Optical synthesis by spectral translation

TL;DR

This paper introduces an integrated optical synthesizer using four-wave mixing spectral translation, achieving broad tuning range and high precision, advancing chip-scale frequency synthesis for various applications.

Contribution

The work demonstrates a novel integrated optical synthesizer based on four-wave mixing that overcomes tuning range limitations of traditional systems using advanced microresonators.

Findings

Spectral translation range up to 200 THz achieved.

Absolute frequency accuracy below 0.1 Hz demonstrated.
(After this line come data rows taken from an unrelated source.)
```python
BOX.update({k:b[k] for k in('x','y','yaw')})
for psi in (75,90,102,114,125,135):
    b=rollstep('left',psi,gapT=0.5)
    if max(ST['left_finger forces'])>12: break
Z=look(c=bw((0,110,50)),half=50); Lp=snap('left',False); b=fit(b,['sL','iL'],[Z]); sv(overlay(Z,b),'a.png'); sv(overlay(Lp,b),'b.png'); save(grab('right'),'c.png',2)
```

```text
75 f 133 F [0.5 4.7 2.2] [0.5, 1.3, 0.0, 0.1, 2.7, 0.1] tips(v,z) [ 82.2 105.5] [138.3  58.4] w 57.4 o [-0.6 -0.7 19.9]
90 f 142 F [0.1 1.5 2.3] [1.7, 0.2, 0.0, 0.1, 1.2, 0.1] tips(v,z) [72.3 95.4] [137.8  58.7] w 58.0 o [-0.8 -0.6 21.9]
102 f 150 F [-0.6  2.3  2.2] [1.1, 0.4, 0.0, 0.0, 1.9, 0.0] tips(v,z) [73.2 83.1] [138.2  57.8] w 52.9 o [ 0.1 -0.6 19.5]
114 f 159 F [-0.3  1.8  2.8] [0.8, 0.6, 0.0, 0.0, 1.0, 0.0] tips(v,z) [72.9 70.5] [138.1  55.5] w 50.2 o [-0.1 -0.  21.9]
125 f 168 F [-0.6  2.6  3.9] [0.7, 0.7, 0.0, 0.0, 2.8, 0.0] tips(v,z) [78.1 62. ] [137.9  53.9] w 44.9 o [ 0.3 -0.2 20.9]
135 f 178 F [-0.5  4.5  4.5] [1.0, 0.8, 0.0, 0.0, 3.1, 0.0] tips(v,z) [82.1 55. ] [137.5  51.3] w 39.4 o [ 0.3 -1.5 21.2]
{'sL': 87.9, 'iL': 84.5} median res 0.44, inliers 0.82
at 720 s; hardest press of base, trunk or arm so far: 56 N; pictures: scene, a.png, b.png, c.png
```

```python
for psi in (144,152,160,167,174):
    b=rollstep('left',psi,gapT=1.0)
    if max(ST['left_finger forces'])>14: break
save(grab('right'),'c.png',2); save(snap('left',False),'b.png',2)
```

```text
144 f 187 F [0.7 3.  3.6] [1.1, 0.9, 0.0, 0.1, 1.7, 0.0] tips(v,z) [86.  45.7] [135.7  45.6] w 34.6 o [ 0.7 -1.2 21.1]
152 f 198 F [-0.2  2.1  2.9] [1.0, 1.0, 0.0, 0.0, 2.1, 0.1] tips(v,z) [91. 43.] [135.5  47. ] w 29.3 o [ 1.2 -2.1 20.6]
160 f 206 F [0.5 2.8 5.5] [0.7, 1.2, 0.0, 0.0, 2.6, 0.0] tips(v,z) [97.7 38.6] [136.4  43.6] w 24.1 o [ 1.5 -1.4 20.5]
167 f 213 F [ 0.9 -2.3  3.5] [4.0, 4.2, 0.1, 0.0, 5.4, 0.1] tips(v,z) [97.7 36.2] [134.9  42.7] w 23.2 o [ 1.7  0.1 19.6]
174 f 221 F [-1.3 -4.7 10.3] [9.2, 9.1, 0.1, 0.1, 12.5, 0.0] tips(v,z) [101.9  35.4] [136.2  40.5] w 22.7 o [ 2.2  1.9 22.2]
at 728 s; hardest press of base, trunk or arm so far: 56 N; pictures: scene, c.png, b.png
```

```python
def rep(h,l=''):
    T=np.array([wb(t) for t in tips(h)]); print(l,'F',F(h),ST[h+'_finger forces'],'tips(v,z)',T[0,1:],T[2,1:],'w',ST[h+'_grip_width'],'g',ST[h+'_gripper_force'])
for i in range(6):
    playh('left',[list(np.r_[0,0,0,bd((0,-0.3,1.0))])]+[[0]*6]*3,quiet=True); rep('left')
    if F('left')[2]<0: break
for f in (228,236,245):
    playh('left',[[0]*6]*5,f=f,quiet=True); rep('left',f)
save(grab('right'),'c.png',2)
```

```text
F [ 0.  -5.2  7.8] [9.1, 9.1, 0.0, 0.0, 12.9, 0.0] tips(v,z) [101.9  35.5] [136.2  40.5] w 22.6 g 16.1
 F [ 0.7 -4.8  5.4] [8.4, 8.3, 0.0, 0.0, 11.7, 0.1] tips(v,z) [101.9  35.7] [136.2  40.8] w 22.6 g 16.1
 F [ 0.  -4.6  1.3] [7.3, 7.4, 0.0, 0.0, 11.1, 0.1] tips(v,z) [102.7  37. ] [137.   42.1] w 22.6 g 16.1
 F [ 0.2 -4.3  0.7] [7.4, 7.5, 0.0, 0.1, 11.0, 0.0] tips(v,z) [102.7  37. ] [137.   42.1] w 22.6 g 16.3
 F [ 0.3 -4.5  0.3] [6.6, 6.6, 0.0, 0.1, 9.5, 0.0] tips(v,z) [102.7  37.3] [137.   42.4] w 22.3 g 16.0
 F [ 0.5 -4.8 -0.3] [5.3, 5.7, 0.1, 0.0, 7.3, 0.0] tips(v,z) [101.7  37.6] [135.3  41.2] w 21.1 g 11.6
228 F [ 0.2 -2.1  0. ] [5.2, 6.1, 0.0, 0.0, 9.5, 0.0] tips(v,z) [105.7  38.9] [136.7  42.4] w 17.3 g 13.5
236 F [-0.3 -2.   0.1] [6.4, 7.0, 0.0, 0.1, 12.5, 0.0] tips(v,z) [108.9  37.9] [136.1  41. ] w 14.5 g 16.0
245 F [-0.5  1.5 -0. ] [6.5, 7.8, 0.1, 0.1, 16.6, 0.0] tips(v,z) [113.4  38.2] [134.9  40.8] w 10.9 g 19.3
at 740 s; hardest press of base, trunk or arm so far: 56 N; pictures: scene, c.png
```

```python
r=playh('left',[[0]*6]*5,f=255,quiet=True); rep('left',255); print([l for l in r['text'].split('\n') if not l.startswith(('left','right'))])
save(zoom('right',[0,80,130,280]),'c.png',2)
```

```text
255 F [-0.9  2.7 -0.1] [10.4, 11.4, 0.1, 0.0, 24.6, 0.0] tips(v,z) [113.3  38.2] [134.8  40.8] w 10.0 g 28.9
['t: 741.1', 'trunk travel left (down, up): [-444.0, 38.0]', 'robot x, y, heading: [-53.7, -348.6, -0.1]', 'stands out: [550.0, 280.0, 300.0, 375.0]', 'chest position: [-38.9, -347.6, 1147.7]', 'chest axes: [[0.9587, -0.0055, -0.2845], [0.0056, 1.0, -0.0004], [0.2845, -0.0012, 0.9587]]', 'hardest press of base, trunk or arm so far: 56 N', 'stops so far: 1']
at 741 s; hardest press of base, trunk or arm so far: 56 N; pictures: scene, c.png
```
Fractional frequency precision of 4.7×10^(-13) in 1 second.

Abstract

Optical-frequency synthesizers are lasers stabilized and programmed from a microwave clock for applications, especially in fundamental measurements and spectroscopy, optical-communication links, and precision sensing of numerous physical effects. In a synthesizer, a frequency comb provides a reference grid across a broad spectrum and a frequency-tunable laser accomplishes synthesis by phase-lock to the comb. Optical synthesizers have matured to chip-scale with integrated photonics, however, the tunable laser and frequency comb fundamentally constrain the tuning range. Here, we present an optical synthesizer based on four-wave mixing (FWM) spectral translation of a tunable laser and a frequency comb. We implement both the spectral translation and the frequency comb by use of advanced microresonators. The intrinsic energy conservation of FWM ensures deterministic optical synthesis, and it allows a nearly arbitrary frequency tuning range by the dependence of resonant FWM on group-velocity dispersion, temperature, and tunable laser frequency. Moreover, we take advantage of highly efficient parametric amplification associated with spectral translation. We operate spectral translation across output ranges up to 200 THz, and we characterize it through ultraprecise optical-frequency metrology, demonstrating <0.1 Hz absolute accuracy and a fractional frequency precision of 4.7x10^(-13) in 1 s measurements. Our experiments introduce integrated-nonlinear-photonic circuits that enable complex intrinsic functionalities, such as our approach to optical-frequency synthesis with nearly limitless bandwidth.